State courts have shown a willingness to allow retroactive tax laws, while the U.S. Supreme Court has refused recent requests by taxpaying businesses to revisit one of its key holdings on the issue.
Normally, federal tax legislation is prospective, applying only to the future. But some Republican members of Congress are looking at doing it a little differently this time.
Rep. Mark Meadows (R-N.C.), chairman of the ultra-conservative House Freedom Caucus, and some others want parts of the bill to apply retroactively to Jan. 1, 2017, or another past date, so that taxpayers see an immediate benefit during the 2018 tax filing season. The retroactivity idea comes as some Republican lawmakers fret privately about the lack of a clear legislative victory so far and how it might affect their re-election prospects.
But retroactive changes are difficult to administer and would make a tax reform bill more expensive, while the economic benefits from such a move aren’t clear-cut, several lobbyists and former staff members told Bloomberg BNA.
Meadows will have a very difficult time getting approval for retroactive provisions, and many states, including North Carolina, probably won’t be inclined to follow in the footsteps of Congress if that means reduced revenue, a staff advisor to a ranking GOP member of the House told Bloomberg BNA on the condition of anonymity because he isn’t authorized to speak amid ongoing tax-reform negotiations.
“States might go along with revenue raisers if Congress were to apply them retroactively,” the staff member said.
Businesses have challenged retroactive state tax laws, including several this year, even petitioning the U.S. Supreme Court to take another stab at clarifying its 1994 opinion in United States v. Carlton.
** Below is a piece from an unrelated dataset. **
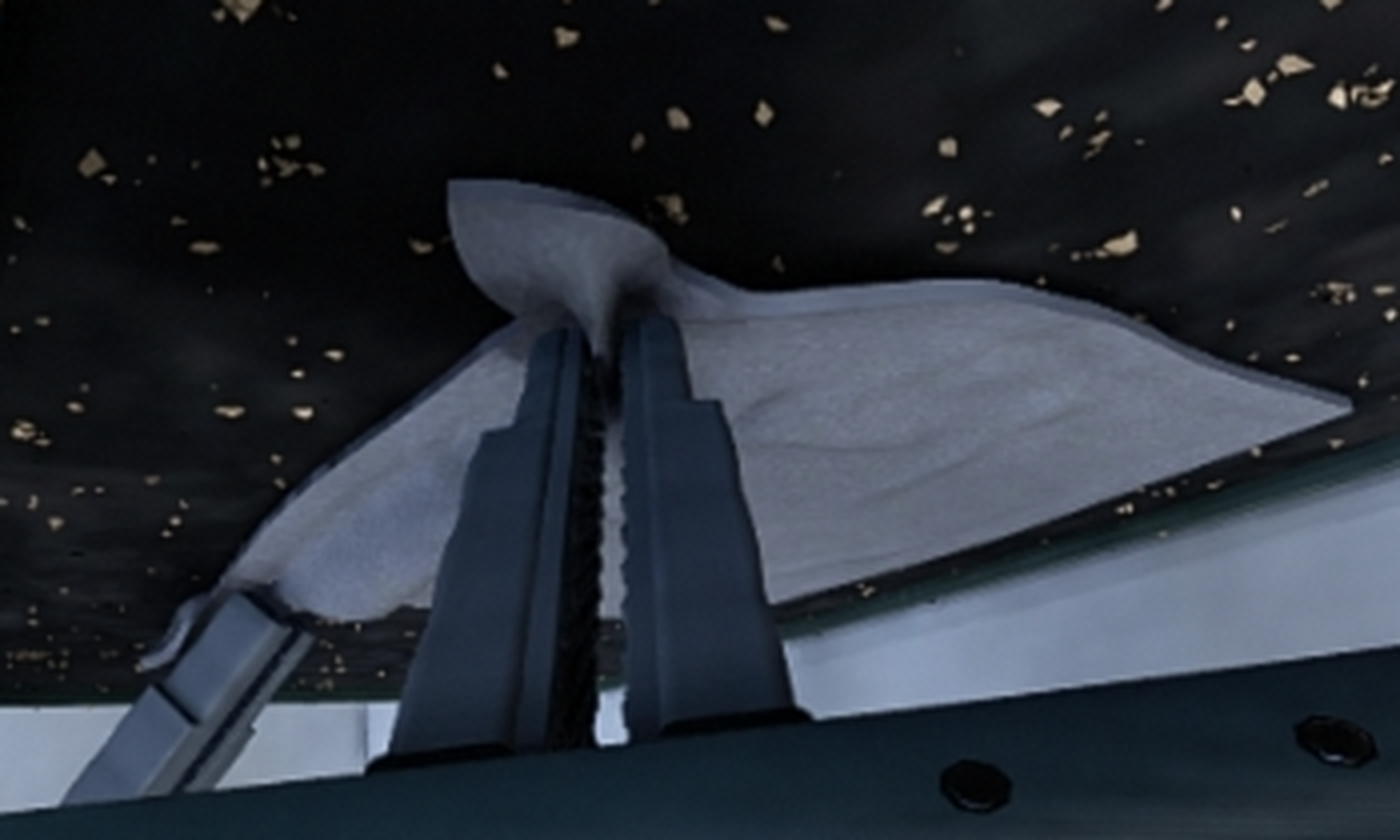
Justice Harry A. Blackmun, writing for the court, said that so long as Congress acts with “a legitimate legislative purpose” in mind, its tax laws, even retroactive ones, are constitutional.
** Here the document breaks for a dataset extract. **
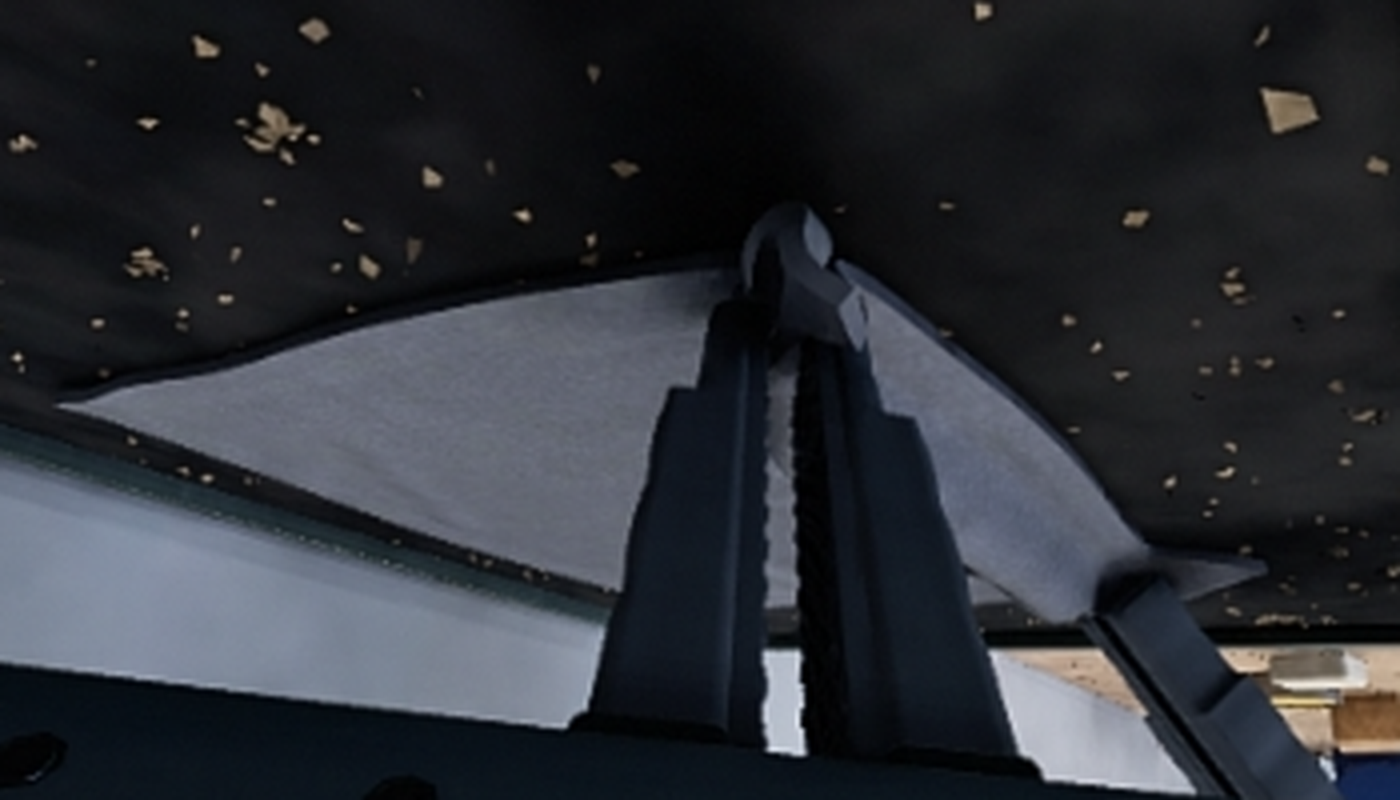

The Supreme Court announced in May that it wouldn’t review challenges by IBM Corp., the Goodyear Tire & Rubber Co., and other companies to retroactive tax laws in Michigan and Washington state.
“The Supreme Court’s refusal to hear the recent cases out of Michigan and Washington struck a blow in the effort to stop states from passing retroactive tax legislation,” Jeremy Abrams, counsel in the tax group at Crowell & Moring LLP, told Bloomberg BNA. “As a result, states likely feel emboldened to take whatever means necessary to raise revenue, whether it’s passing a retroactive tax bill themselves or conforming to federal tax legislation that benefits the states.”
Taxpayers ought to consider the entire scope of any tax reform measures passed retroactively—revenue raisers and tax cuts—before raising any challenges, Abrams said.
But challenges to tax laws face an uphill battle.
Taxpayers would be “hard-pressed” to challenge on due process grounds enactment of federal tax legislation, including state conformity, effective retroactively to Jan. 1, Abrams said.
Recall Justice O’Connor’s famous line from her concurrence in Carlton that a “period of retroactivity longer than the year preceding the legislative session in which the law was enacted would raise, in my view, serious constitutional questions,” he said.
“The proposed tax reform would appear to fall within this period which many of us in the state tax community have adopted as the standard for passing constitutional muster,” Abrams added. “Therefore, while there may be an avenue to challenge any such legislation or conformity after the fact, the better course in the near term may be to lobby against conformity at the state level and/or begin analyzing and preparing for the effects of any proposals on the current year tax filings.”